Chemin faisant, face à l’irruption de la photo, il/elle a perdu le monopole des images, ce qui l’a conduit·e à repenser totalement sa place dans la société, à se donner de nouveaux buts. Par la voix de Joseph Beuys, il a été dit que « tous les hommes sont artistes ». Novalis, avant lui, prétendait, en son temps : « tous les hommes sont presque déjà des artistes ». Ce « presque déjà » prenait en charge le temps des études, la confrontation aux formes, la connaissance de soi…
Ce que dit Beuys, c’est que l’art est un sol pour l’homme. A sa naissance, l’homme ne vient pas qu’au monde. Il vient aussi à l’art. Reconnaître à tous – femmes et hommes – le statut d’artistes, c’est précisément faire le deuil de la notion de métier.

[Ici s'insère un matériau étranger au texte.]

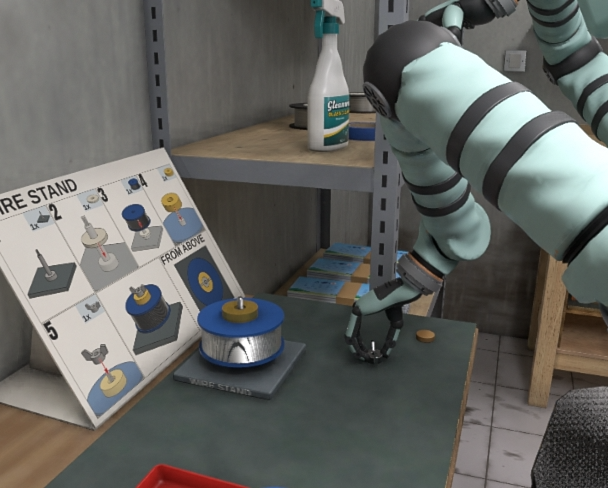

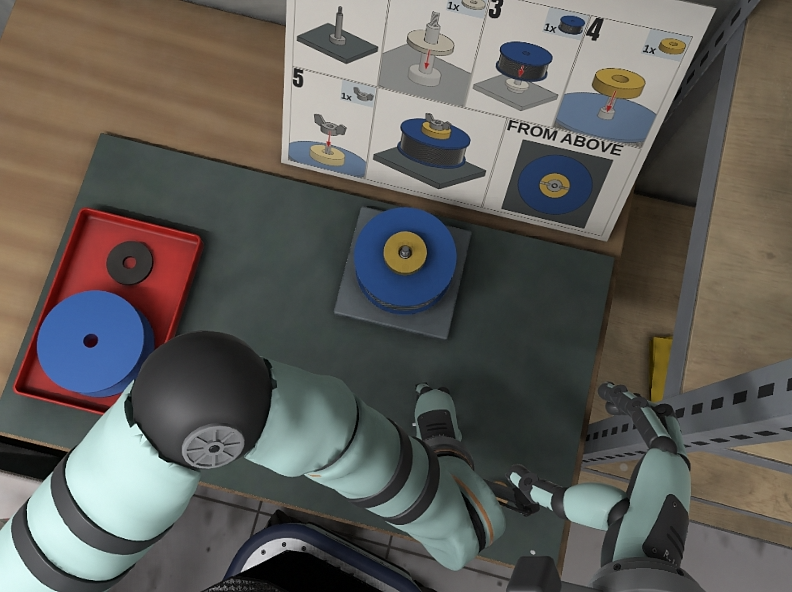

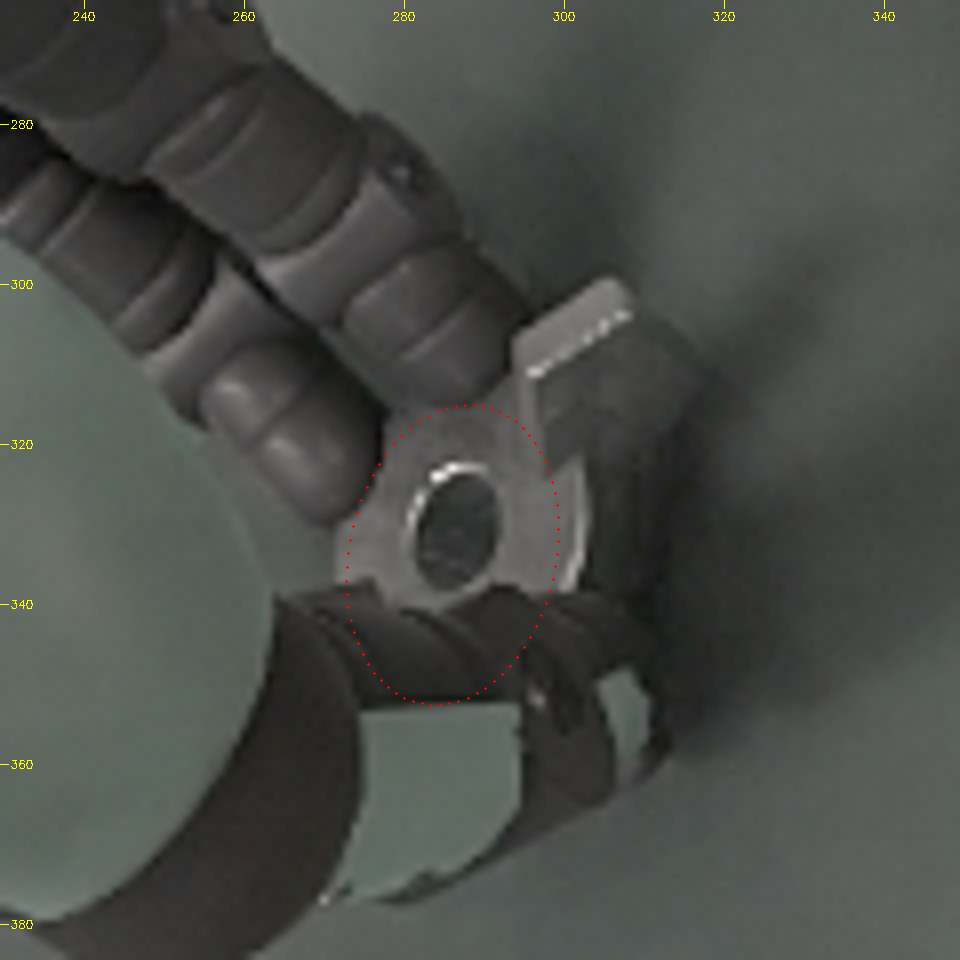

Or le pas est déjà franchi. Il est un fait historique. L’artiste est donc un travailleur comme les autres, à cette nuance près qu’il/elle n’a pas de métier. Cela suffit à comprendre la difficulté de son positionnement social. Les artistes n’ont jamais défendu des intérêts catégoriels. Ils/elles n’ont pas lutté pour conquérir des droits. Non pas parce qu’ils/elles seraient particulièrement individualistes ou socialement inacti·f·ve·s. Non. Ce serait injuste de leur faire ce procès pour cette simple raison qu’au regard de l’Histoire de l’art, les droits de l’artiste ne diffèrent en rien des droits de l’homme.
Le piège pour les artistes ce serait de renouer avec le métier : ce serait nier le temps historique qui porte une espérance de libération pour toutes et tous. Ce serait adhérer au projet post-moderne, qui proclame un peu hâtivement la mort de l’Histoire. L’Histoire c’est l’espace de la lutte sociale. Si on nous la retire, ou si on se prend à la nier, on désamorce les luttes au profit du grand divertissement anti culturel. Viennent alors l’ère des têtes vides, la perte de sens, l’extinction de toute pensée, la confusion en tant que jouissance ultime du « contemporain ».
Si l’art est un métier, que deviennent les amateur·e·s, les autodidactes, les « académicien·ne·s de nulle académie », les « indiscipliné·e·s », les « indisciplinaires », les hérétiques, les dissident·e·s, les marginaux, les minoritaires ? Et admettons qu’on parvienne à circonscrire ce métier, qui décidera qui est artiste et qui ne l’est pas, selon quels critères ?
Alors bien sûr on peut segmenter, développer des imaginaires d’arts plastiques, d’arts visuels, d’artistes-auteurs, de créateurs indépendants ou créer des catégories comme « l’art outsider » et je ne sais quoi d’autre. On peut se syndiquer, (on doit le faire à bien des égards) mais pas au prix d’un rétropédalage historique qui pourrait bien nous être fatal.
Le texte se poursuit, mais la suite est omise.